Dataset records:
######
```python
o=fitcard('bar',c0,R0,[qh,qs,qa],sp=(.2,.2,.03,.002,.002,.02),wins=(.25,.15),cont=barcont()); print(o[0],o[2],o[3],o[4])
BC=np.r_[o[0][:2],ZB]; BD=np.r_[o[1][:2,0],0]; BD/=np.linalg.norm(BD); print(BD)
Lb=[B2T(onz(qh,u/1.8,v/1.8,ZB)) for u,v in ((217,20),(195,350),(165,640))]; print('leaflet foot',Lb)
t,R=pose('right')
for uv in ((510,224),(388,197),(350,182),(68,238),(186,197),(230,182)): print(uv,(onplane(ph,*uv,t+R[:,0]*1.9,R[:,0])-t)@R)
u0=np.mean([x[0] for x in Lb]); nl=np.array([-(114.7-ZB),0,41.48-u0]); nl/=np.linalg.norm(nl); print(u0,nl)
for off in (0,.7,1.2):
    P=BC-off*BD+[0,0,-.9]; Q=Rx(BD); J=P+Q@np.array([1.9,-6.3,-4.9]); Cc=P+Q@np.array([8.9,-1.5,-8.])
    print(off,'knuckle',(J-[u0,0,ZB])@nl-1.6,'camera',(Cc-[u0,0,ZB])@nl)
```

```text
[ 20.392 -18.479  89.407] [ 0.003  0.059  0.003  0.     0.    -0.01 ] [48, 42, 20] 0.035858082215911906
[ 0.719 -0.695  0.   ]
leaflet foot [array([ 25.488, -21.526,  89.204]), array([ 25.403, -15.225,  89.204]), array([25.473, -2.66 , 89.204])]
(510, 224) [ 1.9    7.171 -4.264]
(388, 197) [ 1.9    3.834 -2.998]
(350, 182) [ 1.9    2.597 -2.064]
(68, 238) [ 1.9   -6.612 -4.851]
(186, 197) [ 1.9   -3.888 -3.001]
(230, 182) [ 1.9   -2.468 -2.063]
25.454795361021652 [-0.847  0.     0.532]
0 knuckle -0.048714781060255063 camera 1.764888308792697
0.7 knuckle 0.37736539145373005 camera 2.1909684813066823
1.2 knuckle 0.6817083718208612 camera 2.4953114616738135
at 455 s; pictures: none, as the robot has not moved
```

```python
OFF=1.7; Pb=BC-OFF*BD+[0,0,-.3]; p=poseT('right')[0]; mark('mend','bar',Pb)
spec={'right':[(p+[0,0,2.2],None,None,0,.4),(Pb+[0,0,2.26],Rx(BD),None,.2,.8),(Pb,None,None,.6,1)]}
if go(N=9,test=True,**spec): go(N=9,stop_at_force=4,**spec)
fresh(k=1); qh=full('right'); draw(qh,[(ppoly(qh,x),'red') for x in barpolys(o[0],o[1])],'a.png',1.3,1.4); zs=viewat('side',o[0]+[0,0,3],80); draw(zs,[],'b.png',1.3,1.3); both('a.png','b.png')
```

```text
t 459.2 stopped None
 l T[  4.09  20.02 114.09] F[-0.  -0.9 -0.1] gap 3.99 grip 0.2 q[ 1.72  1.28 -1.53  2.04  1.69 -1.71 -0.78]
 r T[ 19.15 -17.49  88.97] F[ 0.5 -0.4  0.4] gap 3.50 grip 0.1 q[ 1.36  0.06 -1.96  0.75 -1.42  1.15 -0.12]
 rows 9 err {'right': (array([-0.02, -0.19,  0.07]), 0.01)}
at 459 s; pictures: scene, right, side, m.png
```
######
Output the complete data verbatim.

```python
o=fitcard('bar',c0,R0,[qh,qs,qa],sp=(.2,.2,.03,.002,.002,.02),wins=(.25,.15),cont=barcont()); print(o[0],o[2],o[3],o[4])
BC=np.r_[o[0][:2],ZB]; BD=np.r_[o[1][:2,0],0]; BD/=np.linalg.norm(BD); print(BD)
Lb=[B2T(onz(qh,u/1.8,v/1.8,ZB)) for u,v in ((217,20),(195,350),(165,640))]; print('leaflet foot',Lb)
t,R=pose('right')
for uv in ((510,224),(388,197),(350,182),(68,238),(186,197),(230,182)): print(uv,(onplane(ph,*uv,t+R[:,0]*1.9,R[:,0])-t)@R)
u0=np.mean([x[0] for x in Lb]); nl=np.array([-(114.7-ZB),0,41.48-u0]); nl/=np.linalg.norm(nl); print(u0,nl)
for off in (0,.7,1.2):
    P=BC-off*BD+[0,0,-.9]; Q=Rx(BD); J=P+Q@np.array([1.9,-6.3,-4.9]); Cc=P+Q@np.array([8.9,-1.5,-8.])
    print(off,'knuckle',(J-[u0,0,ZB])@nl-1.6,'camera',(Cc-[u0,0,ZB])@nl)
```

```text
[ 20.392 -18.479  89.407] [ 0.003  0.059  0.003  0.     0.    -0.01 ] [48, 42, 20] 0.035858082215911906
[ 0.719 -0.695  0.   ]
leaflet foot [array([ 25.488, -21.526,  89.204]), array([ 25.403, -15.225,  89.204]), array([25.473, -2.66 , 89.204])]
(510, 224) [ 1.9    7.171 -4.264]
(388, 197) [ 1.9    3.834 -2.998]
(350, 182) [ 1.9    2.597 -2.064]
(68, 238) [ 1.9   -6.612 -4.851]
(186, 197) [ 1.9   -3.888 -3.001]
(230, 182) [ 1.9   -2.468 -2.063]
25.454795361021652 [-0.847  0.     0.532]
0 knuckle -0.048714781060255063 camera 1.764888308792697
0.7 knuckle 0.37736539145373005 camera 2.1909684813066823
1.2 knuckle 0.6817083718208612 camera 2.4953114616738135
at 455 s; pictures: none, as the robot has not moved
```

```python
OFF=1.7; Pb=BC-OFF*BD+[0,0,-.3]; p=poseT('right')[0]; mark('mend','bar',Pb)
spec={'right':[(p+[0,0,2.2],None,None,0,.4),(Pb+[0,0,2.26],Rx(BD),None,.2,.8),(Pb,None,None,.6,1)]}
if go(N=9,test=True,**spec): go(N=9,stop_at_force=4,**spec)
fresh(k=1); qh=full('right'); draw(qh,[(ppoly(qh,x),'red') for x in barpolys(o[0],o[1])],'a.png',1.3,1.4); zs=viewat('side',o[0]+[0,0,3],80); draw(zs,[],'b.png',1.3,1.3); both('a.png','b.png')
```

```text
t 459.2 stopped None
 l T[  4.09  20.02 114.09] F[-0.  -0.9 -0.1] gap 3.99 grip 0.2 q[ 1.72  1.28 -1.53  2.04  1.69 -1.71 -0.78]
 r T[ 19.15 -17.49  88.97] F[ 0.5 -0.4  0.4] gap 3.50 grip 0.1 q[ 1.36  0.06 -1.96  0.75 -1.42  1.15 -0.12]
 rows 9 err {'right': (array([-0.02, -0.19,  0.07]), 0.01)}
at 459 s; pictures: scene, right, side, m.png
```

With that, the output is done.